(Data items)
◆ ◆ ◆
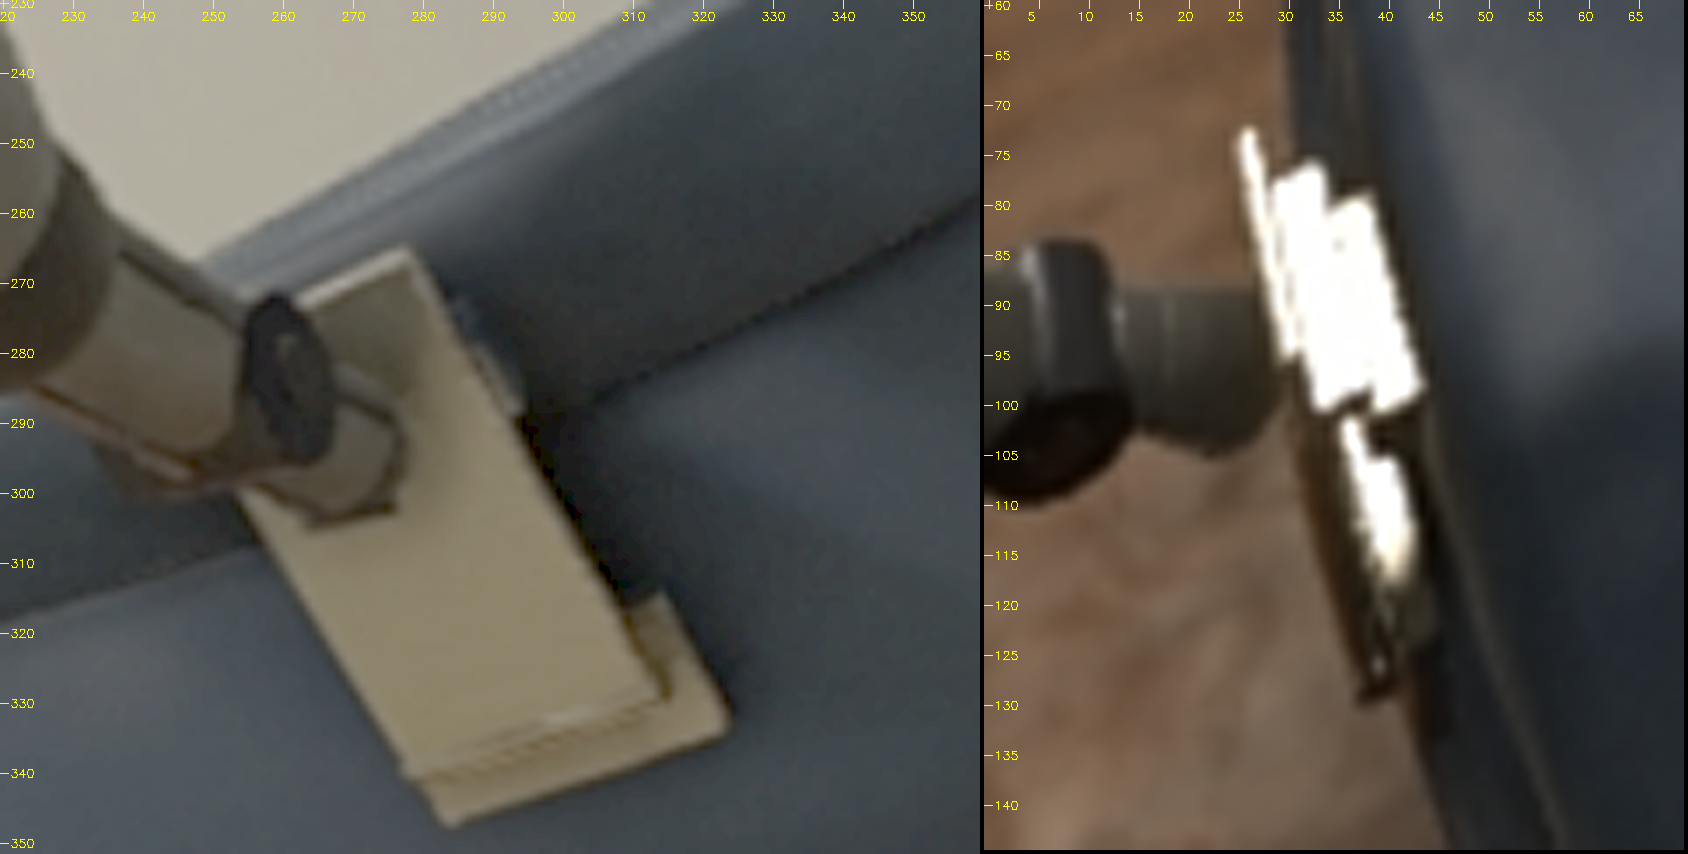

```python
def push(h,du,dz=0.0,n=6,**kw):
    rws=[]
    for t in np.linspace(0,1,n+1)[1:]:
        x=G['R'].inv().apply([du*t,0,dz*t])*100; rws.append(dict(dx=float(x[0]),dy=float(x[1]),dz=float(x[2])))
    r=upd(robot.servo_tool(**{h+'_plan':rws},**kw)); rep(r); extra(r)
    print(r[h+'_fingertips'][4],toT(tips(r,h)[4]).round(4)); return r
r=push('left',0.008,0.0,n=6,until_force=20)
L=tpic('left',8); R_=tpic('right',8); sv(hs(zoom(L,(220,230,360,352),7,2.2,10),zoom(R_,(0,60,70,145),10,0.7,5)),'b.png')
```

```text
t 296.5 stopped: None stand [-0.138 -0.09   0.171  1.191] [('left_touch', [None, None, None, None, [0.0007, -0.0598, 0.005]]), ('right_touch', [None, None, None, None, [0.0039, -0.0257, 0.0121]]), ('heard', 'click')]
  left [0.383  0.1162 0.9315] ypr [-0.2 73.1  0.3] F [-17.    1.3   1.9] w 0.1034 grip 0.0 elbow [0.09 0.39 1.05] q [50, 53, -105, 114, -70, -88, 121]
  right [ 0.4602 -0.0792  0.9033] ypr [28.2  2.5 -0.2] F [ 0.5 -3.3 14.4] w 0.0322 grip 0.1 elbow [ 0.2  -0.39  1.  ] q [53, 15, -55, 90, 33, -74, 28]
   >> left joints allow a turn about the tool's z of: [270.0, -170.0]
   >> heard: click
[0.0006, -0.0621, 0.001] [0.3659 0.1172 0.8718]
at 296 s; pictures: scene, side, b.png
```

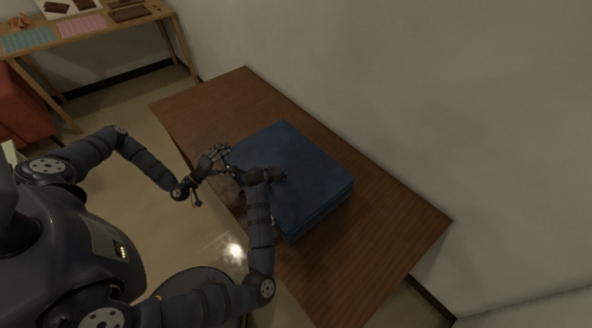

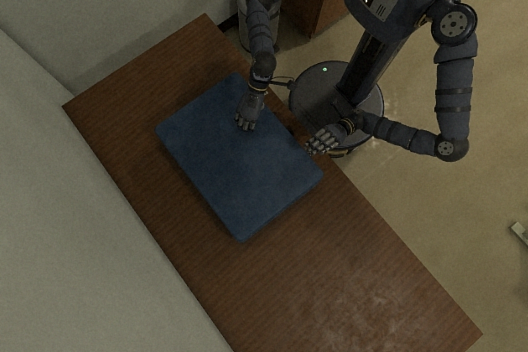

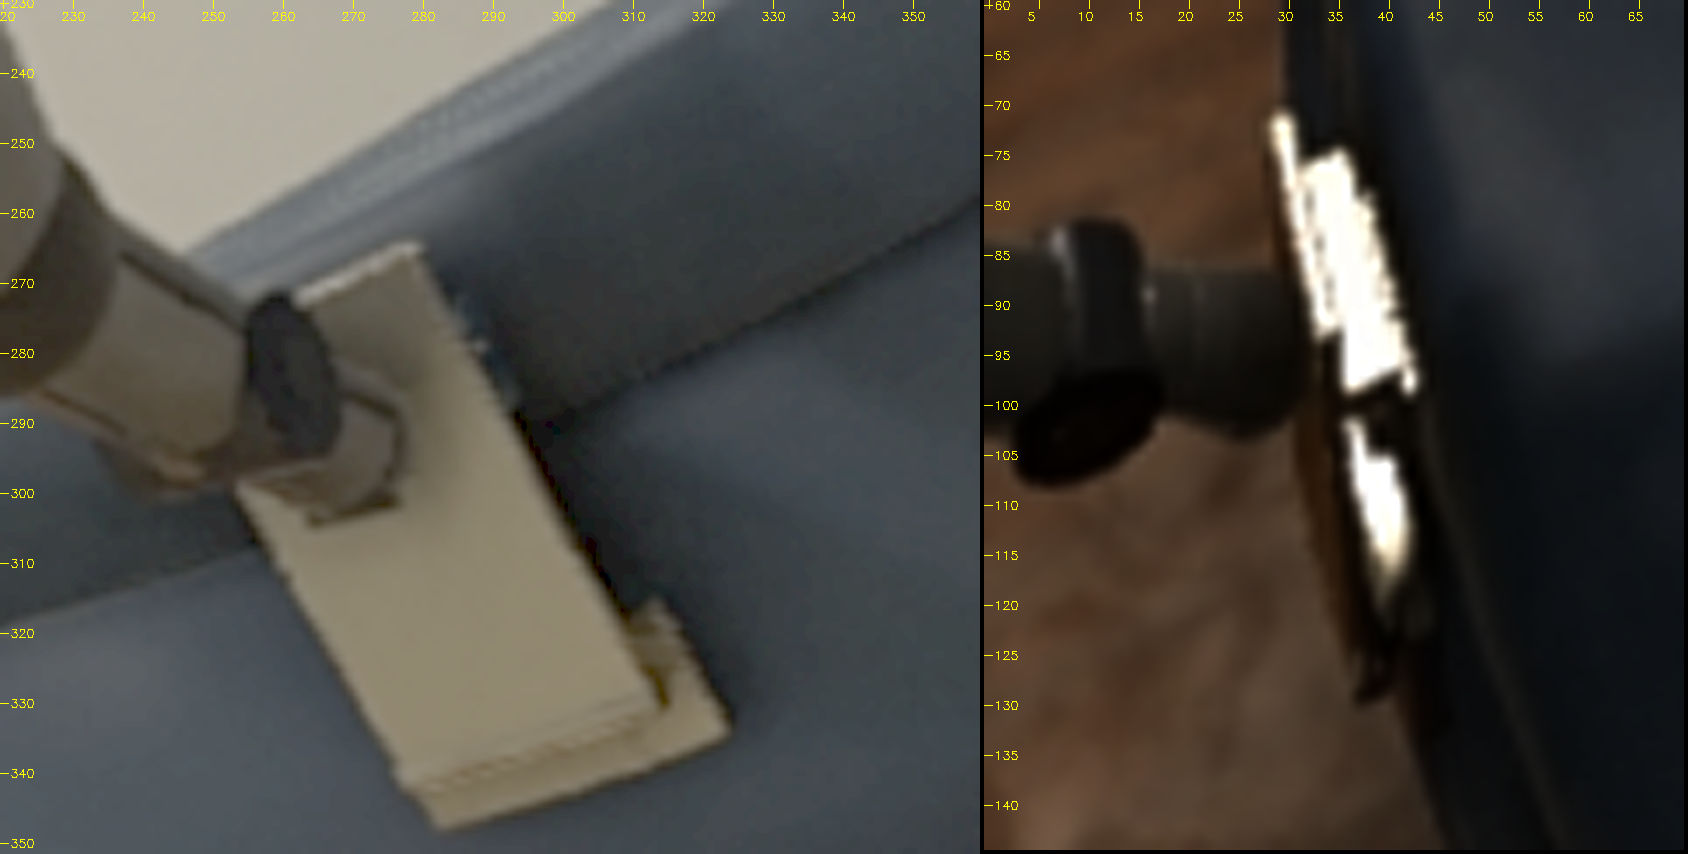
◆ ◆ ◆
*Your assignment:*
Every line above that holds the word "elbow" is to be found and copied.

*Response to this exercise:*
  left [0.383  0.1162 0.9315] ypr [-0.2 73.1  0.3] F [-17.    1.3   1.9] w 0.1034 grip 0.0 elbow [0.09 0.39 1.05] q [50, 53, -105, 114, -70, -88, 121]
  right [ 0.4602 -0.0792  0.9033] ypr [28.2  2.5 -0.2] F [ 0.5 -3.3 14.4] w 0.0322 grip 0.1 elbow [ 0.2  -0.39  1.  ] q [53, 15, -55, 90, 33, -74, 28]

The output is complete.